Andere Studien der Grazer Forschergruppe liegen momentan in Begutachtung bei Wissenschaftsjournalen, weshalb noch wenig darüber gesagt werden darf. Die Annahme ist jedenfalls, dass Spermidin die Transkription, also die genetische Antwort die der Zellkern gibt, verändert: "Spermidin bewirkt eine epigenetische Veränderung im Zellkern und dadurch wird das Zellkernprogramm - also die Gene die abgelesen werden -, auf jugendlich geschaltet. Das ist der Mechanismus, dem wir gerade nachgehen." Ein weiterer Schwerpunkt sind einzelne Organe - die ja auch unterschiedlich schnell altern - und die Frage: Wo räumt Spermidin am meisten auf?
Praktische Auswirkungen
Wie also soll man sich angesichts dieser gebündelten Erkenntnisse ernähren, gibt es eine eindeutige Empfehlung? Unbestritten scheinen die positiven Effekte des Fastens auf den Alterungsprozess. Fasten beginnt nach derzeitigem Stand ungefähr 20 Stunden nach der letzten Mahlzeit, dann nämlich setzt die Autophagie ein. Will man diesen Prozess noch ankurbeln, kann man vermehrt Nahrungsmittel mit viel Spermidin zu sich nehmen.

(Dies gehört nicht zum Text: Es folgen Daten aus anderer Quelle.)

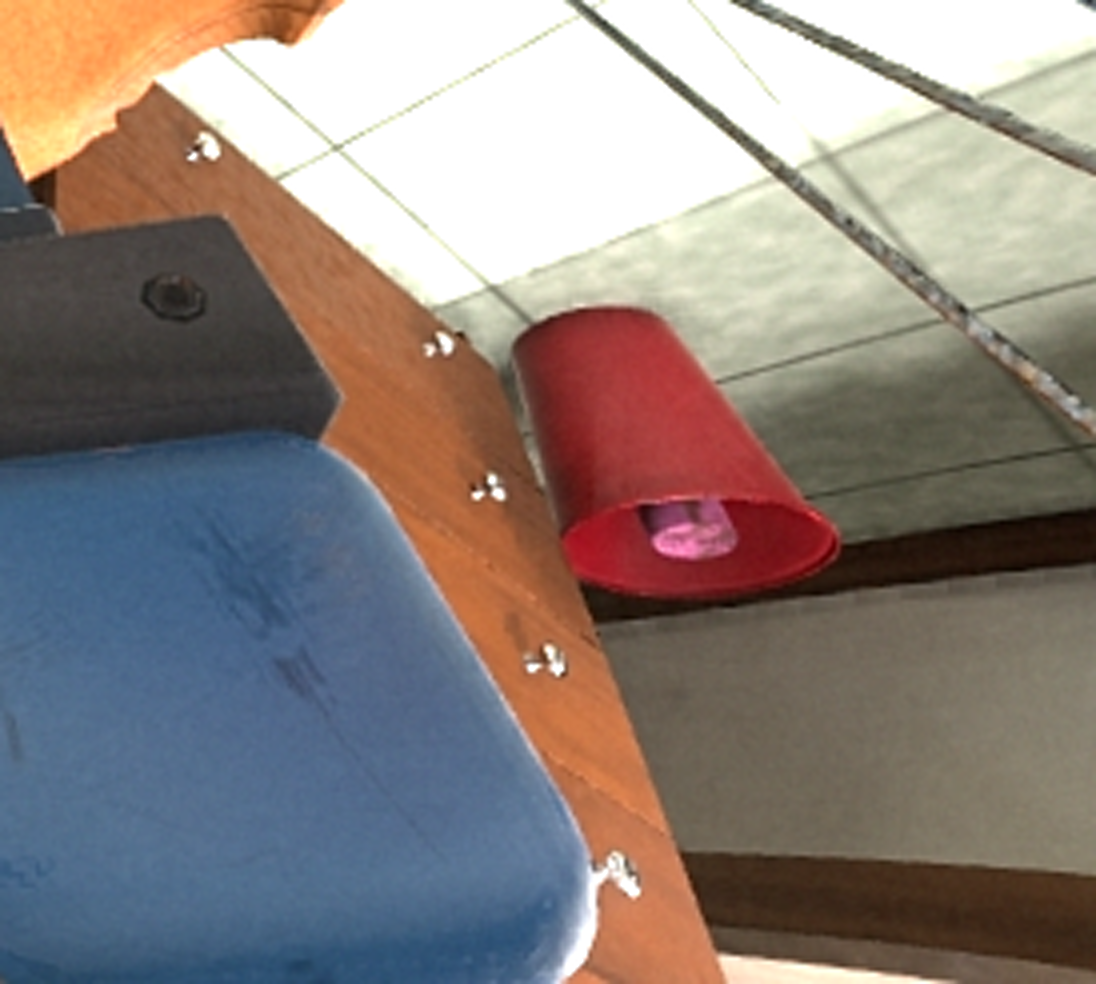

Einen Tag zu fasten und einen Tag ohne Einschränkung zu essen ist ein Modell, das zum Beispiel bei Mäusen schon eine signifikante Verlängerung der Lebensspanne ergeben hat. Eine groß angelegte Studie (www.interfast.at), die Madeo gemeinsam mit Thomas Pieber von der Medizinischen Universität Graz betreibt, schickt sich an, diesen Zusammenhang mit Hilfe zahlreicher freiwilliger Probanden nun auch beim Menschen zu bestätigen. Ergebnisse daraus dürften 2017 vorliegen.

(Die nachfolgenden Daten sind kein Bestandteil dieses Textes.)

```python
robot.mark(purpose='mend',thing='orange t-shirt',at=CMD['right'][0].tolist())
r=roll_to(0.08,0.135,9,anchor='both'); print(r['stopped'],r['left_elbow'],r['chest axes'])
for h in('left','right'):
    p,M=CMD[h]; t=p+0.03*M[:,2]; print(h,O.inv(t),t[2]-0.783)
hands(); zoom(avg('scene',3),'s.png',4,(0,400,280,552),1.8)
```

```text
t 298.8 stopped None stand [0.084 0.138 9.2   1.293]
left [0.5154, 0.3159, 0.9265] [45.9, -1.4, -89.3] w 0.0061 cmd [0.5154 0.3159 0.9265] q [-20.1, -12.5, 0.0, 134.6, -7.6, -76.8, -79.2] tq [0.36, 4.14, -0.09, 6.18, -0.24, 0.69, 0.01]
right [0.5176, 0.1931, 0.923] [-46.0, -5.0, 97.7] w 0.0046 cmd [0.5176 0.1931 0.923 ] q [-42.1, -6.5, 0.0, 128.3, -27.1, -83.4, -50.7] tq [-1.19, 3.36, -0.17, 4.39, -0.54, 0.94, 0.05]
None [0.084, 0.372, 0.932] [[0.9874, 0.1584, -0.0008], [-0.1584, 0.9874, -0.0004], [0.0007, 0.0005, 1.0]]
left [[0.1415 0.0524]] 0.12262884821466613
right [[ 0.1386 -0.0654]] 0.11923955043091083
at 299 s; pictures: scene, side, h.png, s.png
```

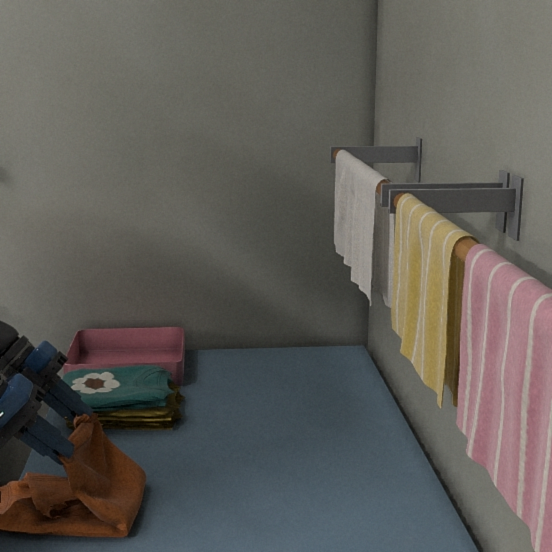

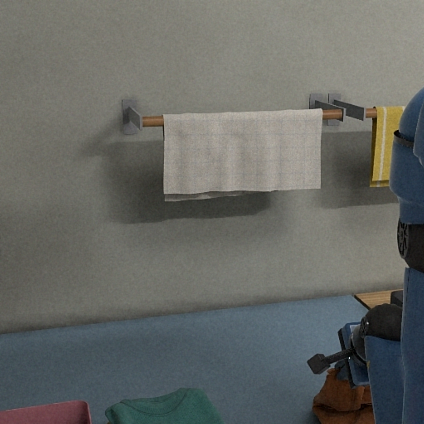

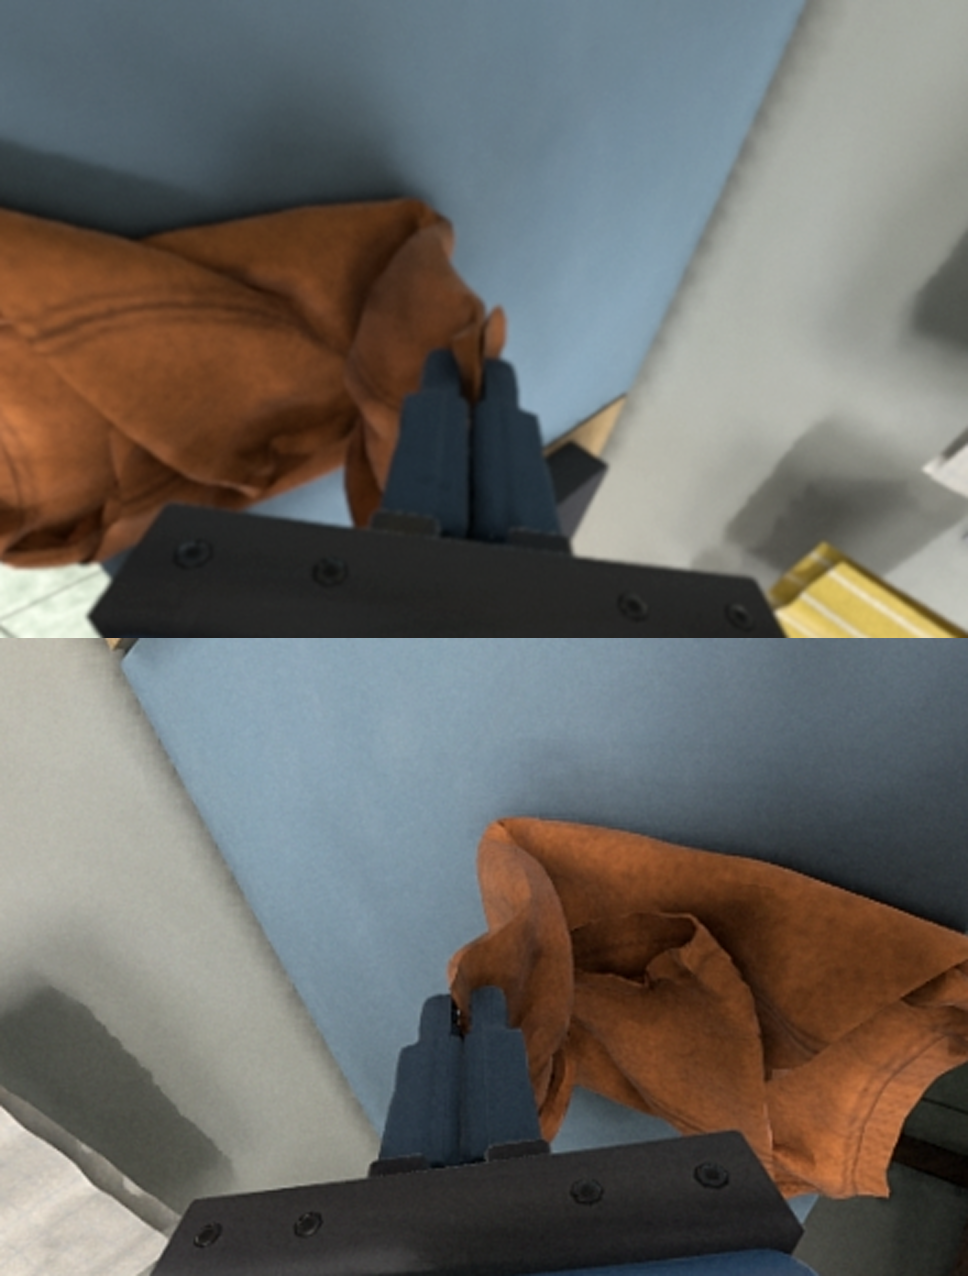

"Wenn ich das alles subsumieren sollte in ein paar Sätzen, dann würde ich sagen: Wir wissen nicht, wie lange die Pausen zwischen den Mahlzeiten sein müssen, aber es ist sicher richtig, dass man große Pausen zwischen den Mahlzeiten machen sollte. Was Ernährungsberater seit Jahrzehnten propagieren, dass man also viele kleine Portiönchen über den Tag verteilt essen soll, ist sicher falsch", so Madeo, der gleichzeitig aber auch vor Dogmatismus in Ernährungsfragen warnt. Nur so viel sei gesagt: "Wir sind Allesfresser und als Allesfresser evolviert. Ich warne davor, sich zu weit davon zu entfernen."